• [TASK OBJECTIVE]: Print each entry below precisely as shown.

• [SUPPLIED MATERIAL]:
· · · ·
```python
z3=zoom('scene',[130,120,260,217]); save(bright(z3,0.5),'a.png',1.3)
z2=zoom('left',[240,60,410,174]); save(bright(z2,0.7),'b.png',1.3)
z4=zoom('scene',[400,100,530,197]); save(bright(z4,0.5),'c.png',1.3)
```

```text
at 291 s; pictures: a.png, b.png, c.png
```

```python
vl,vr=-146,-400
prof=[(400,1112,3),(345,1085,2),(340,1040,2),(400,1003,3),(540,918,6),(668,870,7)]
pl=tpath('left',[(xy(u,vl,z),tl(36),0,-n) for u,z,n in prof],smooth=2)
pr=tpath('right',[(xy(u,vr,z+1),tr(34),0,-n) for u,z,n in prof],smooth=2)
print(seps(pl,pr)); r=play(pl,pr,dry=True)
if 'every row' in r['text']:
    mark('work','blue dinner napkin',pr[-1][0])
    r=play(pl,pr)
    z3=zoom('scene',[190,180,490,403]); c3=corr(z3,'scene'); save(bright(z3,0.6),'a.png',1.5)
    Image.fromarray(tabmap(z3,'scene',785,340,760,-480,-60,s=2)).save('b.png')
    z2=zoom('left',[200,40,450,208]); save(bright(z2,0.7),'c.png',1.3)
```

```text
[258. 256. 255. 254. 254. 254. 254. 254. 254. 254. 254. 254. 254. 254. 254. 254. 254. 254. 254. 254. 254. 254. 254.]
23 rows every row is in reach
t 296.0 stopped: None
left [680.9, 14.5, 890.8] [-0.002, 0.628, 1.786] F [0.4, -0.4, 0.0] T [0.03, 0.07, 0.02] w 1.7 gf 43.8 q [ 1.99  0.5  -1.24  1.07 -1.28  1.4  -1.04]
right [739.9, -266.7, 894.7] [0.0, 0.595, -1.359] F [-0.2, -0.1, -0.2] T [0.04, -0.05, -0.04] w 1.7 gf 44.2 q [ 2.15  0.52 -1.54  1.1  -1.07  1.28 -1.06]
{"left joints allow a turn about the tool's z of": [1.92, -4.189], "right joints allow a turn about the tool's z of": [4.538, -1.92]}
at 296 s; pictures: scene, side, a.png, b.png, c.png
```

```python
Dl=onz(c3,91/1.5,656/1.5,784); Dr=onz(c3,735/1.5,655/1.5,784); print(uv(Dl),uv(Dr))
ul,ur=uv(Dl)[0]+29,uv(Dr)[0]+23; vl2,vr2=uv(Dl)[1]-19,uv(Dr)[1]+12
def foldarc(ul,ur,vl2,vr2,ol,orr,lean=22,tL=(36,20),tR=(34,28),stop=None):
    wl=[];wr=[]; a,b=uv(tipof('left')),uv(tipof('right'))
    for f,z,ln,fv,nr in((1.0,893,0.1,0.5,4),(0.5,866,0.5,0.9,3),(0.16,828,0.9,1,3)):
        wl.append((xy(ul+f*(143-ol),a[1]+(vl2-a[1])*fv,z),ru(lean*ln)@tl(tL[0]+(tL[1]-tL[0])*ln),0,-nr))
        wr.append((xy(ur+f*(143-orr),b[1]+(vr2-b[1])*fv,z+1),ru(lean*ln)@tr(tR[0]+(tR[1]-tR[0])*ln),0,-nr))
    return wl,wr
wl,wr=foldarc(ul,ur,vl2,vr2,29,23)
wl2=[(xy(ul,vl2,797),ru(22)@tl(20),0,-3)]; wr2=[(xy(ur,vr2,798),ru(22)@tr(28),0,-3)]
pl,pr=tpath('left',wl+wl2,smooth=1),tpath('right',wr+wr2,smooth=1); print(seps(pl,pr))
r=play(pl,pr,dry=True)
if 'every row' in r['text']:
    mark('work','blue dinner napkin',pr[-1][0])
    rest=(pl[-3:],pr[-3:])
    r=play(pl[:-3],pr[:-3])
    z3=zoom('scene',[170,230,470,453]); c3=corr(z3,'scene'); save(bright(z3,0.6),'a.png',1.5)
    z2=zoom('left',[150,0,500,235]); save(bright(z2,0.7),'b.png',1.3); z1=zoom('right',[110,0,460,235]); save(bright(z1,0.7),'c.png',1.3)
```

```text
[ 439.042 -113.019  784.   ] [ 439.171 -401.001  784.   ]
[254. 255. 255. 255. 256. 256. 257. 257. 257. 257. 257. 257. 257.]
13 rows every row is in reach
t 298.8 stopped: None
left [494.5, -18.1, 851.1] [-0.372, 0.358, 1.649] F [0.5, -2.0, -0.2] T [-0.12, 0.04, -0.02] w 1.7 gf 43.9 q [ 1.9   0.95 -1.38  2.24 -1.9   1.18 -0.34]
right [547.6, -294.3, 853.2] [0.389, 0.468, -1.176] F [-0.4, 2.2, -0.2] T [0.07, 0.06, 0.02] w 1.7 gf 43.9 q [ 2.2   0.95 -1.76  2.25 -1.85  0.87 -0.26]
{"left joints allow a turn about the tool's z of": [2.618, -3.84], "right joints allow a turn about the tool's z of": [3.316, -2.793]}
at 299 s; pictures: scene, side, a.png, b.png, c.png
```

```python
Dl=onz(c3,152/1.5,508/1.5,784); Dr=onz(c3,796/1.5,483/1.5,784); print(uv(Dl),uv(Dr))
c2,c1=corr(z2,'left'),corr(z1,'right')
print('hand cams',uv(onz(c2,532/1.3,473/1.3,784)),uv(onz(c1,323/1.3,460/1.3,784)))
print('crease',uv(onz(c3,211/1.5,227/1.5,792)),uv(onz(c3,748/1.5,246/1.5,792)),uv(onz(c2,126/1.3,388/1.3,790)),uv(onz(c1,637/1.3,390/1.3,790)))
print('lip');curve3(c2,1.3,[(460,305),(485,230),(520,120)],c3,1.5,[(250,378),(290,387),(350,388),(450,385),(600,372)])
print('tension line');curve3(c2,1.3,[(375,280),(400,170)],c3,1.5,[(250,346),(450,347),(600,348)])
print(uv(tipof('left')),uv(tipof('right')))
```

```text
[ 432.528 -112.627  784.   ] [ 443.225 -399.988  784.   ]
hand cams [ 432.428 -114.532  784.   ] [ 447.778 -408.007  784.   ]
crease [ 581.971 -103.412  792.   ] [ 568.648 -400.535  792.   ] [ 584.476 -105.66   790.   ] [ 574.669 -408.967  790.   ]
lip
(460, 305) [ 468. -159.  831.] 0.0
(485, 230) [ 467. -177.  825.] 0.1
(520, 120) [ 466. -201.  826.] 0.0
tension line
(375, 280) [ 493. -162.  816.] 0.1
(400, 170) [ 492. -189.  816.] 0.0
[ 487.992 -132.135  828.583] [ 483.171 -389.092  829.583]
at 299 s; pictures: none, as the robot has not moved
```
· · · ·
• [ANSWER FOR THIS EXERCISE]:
```python
z3=zoom('scene',[130,120,260,217]); save(bright(z3,0.5),'a.png',1.3)
z2=zoom('left',[240,60,410,174]); save(bright(z2,0.7),'b.png',1.3)
z4=zoom('scene',[400,100,530,197]); save(bright(z4,0.5),'c.png',1.3)
```

```text
at 291 s; pictures: a.png, b.png, c.png
```

```python
vl,vr=-146,-400
prof=[(400,1112,3),(345,1085,2),(340,1040,2),(400,1003,3),(540,918,6),(668,870,7)]
pl=tpath('left',[(xy(u,vl,z),tl(36),0,-n) for u,z,n in prof],smooth=2)
pr=tpath('right',[(xy(u,vr,z+1),tr(34),0,-n) for u,z,n in prof],smooth=2)
print(seps(pl,pr)); r=play(pl,pr,dry=True)
if 'every row' in r['text']:
    mark('work','blue dinner napkin',pr[-1][0])
    r=play(pl,pr)
    z3=zoom('scene',[190,180,490,403]); c3=corr(z3,'scene'); save(bright(z3,0.6),'a.png',1.5)
    Image.fromarray(tabmap(z3,'scene',785,340,760,-480,-60,s=2)).save('b.png')
    z2=zoom('left',[200,40,450,208]); save(bright(z2,0.7),'c.png',1.3)
```

```text
[258. 256. 255. 254. 254. 254. 254. 254. 254. 254. 254. 254. 254. 254. 254. 254. 254. 254. 254. 254. 254. 254. 254.]
23 rows every row is in reach
t 296.0 stopped: None
left [680.9, 14.5, 890.8] [-0.002, 0.628, 1.786] F [0.4, -0.4, 0.0] T [0.03, 0.07, 0.02] w 1.7 gf 43.8 q [ 1.99  0.5  -1.24  1.07 -1.28  1.4  -1.04]
right [739.9, -266.7, 894.7] [0.0, 0.595, -1.359] F [-0.2, -0.1, -0.2] T [0.04, -0.05, -0.04] w 1.7 gf 44.2 q [ 2.15  0.52 -1.54  1.1  -1.07  1.28 -1.06]
{"left joints allow a turn about the tool's z of": [1.92, -4.189], "right joints allow a turn about the tool's z of": [4.538, -1.92]}
at 296 s; pictures: scene, side, a.png, b.png, c.png
```

```python
Dl=onz(c3,91/1.5,656/1.5,784); Dr=onz(c3,735/1.5,655/1.5,784); print(uv(Dl),uv(Dr))
ul,ur=uv(Dl)[0]+29,uv(Dr)[0]+23; vl2,vr2=uv(Dl)[1]-19,uv(Dr)[1]+12
def foldarc(ul,ur,vl2,vr2,ol,orr,lean=22,tL=(36,20),tR=(34,28),stop=None):
    wl=[];wr=[]; a,b=uv(tipof('left')),uv(tipof('right'))
    for f,z,ln,fv,nr in((1.0,893,0.1,0.5,4),(0.5,866,0.5,0.9,3),(0.16,828,0.9,1,3)):
        wl.append((xy(ul+f*(143-ol),a[1]+(vl2-a[1])*fv,z),ru(lean*ln)@tl(tL[0]+(tL[1]-tL[0])*ln),0,-nr))
        wr.append((xy(ur+f*(143-orr),b[1]+(vr2-b[1])*fv,z+1),ru(lean*ln)@tr(tR[0]+(tR[1]-tR[0])*ln),0,-nr))
    return wl,wr
wl,wr=foldarc(ul,ur,vl2,vr2,29,23)
wl2=[(xy(ul,vl2,797),ru(22)@tl(20),0,-3)]; wr2=[(xy(ur,vr2,798),ru(22)@tr(28),0,-3)]
pl,pr=tpath('left',wl+wl2,smooth=1),tpath('right',wr+wr2,smooth=1); print(seps(pl,pr))
r=play(pl,pr,dry=True)
if 'every row' in r['text']:
    mark('work','blue dinner napkin',pr[-1][0])
    rest=(pl[-3:],pr[-3:])
    r=play(pl[:-3],pr[:-3])
    z3=zoom('scene',[170,230,470,453]); c3=corr(z3,'scene'); save(bright(z3,0.6),'a.png',1.5)
    z2=zoom('left',[150,0,500,235]); save(bright(z2,0.7),'b.png',1.3); z1=zoom('right',[110,0,460,235]); save(bright(z1,0.7),'c.png',1.3)
```

```text
[ 439.042 -113.019  784.   ] [ 439.171 -401.001  784.   ]
[254. 255. 255. 255. 256. 256. 257. 257. 257. 257. 257. 257. 257.]
13 rows every row is in reach
t 298.8 stopped: None
left [494.5, -18.1, 851.1] [-0.372, 0.358, 1.649] F [0.5, -2.0, -0.2] T [-0.12, 0.04, -0.02] w 1.7 gf 43.9 q [ 1.9   0.95 -1.38  2.24 -1.9   1.18 -0.34]
right [547.6, -294.3, 853.2] [0.389, 0.468, -1.176] F [-0.4, 2.2, -0.2] T [0.07, 0.06, 0.02] w 1.7 gf 43.9 q [ 2.2   0.95 -1.76  2.25 -1.85  0.87 -0.26]
{"left joints allow a turn about the tool's z of": [2.618, -3.84], "right joints allow a turn about the tool's z of": [3.316, -2.793]}
at 299 s; pictures: scene, side, a.png, b.png, c.png
```

```python
Dl=onz(c3,152/1.5,508/1.5,784); Dr=onz(c3,796/1.5,483/1.5,784); print(uv(Dl),uv(Dr))
c2,c1=corr(z2,'left'),corr(z1,'right')
print('hand cams',uv(onz(c2,532/1.3,473/1.3,784)),uv(onz(c1,323/1.3,460/1.3,784)))
print('crease',uv(onz(c3,211/1.5,227/1.5,792)),uv(onz(c3,748/1.5,246/1.5,792)),uv(onz(c2,126/1.3,388/1.3,790)),uv(onz(c1,637/1.3,390/1.3,790)))
print('lip');curve3(c2,1.3,[(460,305),(485,230),(520,120)],c3,1.5,[(250,378),(290,387),(350,388),(450,385),(600,372)])
print('tension line');curve3(c2,1.3,[(375,280),(400,170)],c3,1.5,[(250,346),(450,347),(600,348)])
print(uv(tipof('left')),uv(tipof('right')))
```

```text
[ 432.528 -112.627  784.   ] [ 443.225 -399.988  784.   ]
hand cams [ 432.428 -114.532  784.   ] [ 447.778 -408.007  784.   ]
crease [ 581.971 -103.412  792.   ] [ 568.648 -400.535  792.   ] [ 584.476 -105.66   790.   ] [ 574.669 -408.967  790.   ]
lip
(460, 305) [ 468. -159.  831.] 0.0
(485, 230) [ 467. -177.  825.] 0.1
(520, 120) [ 466. -201.  826.] 0.0
tension line
(375, 280) [ 493. -162.  816.] 0.1
(400, 170) [ 492. -189.  816.] 0.0
[ 487.992 -132.135  828.583] [ 483.171 -389.092  829.583]
at 299 s; pictures: none, as the robot has not moved
```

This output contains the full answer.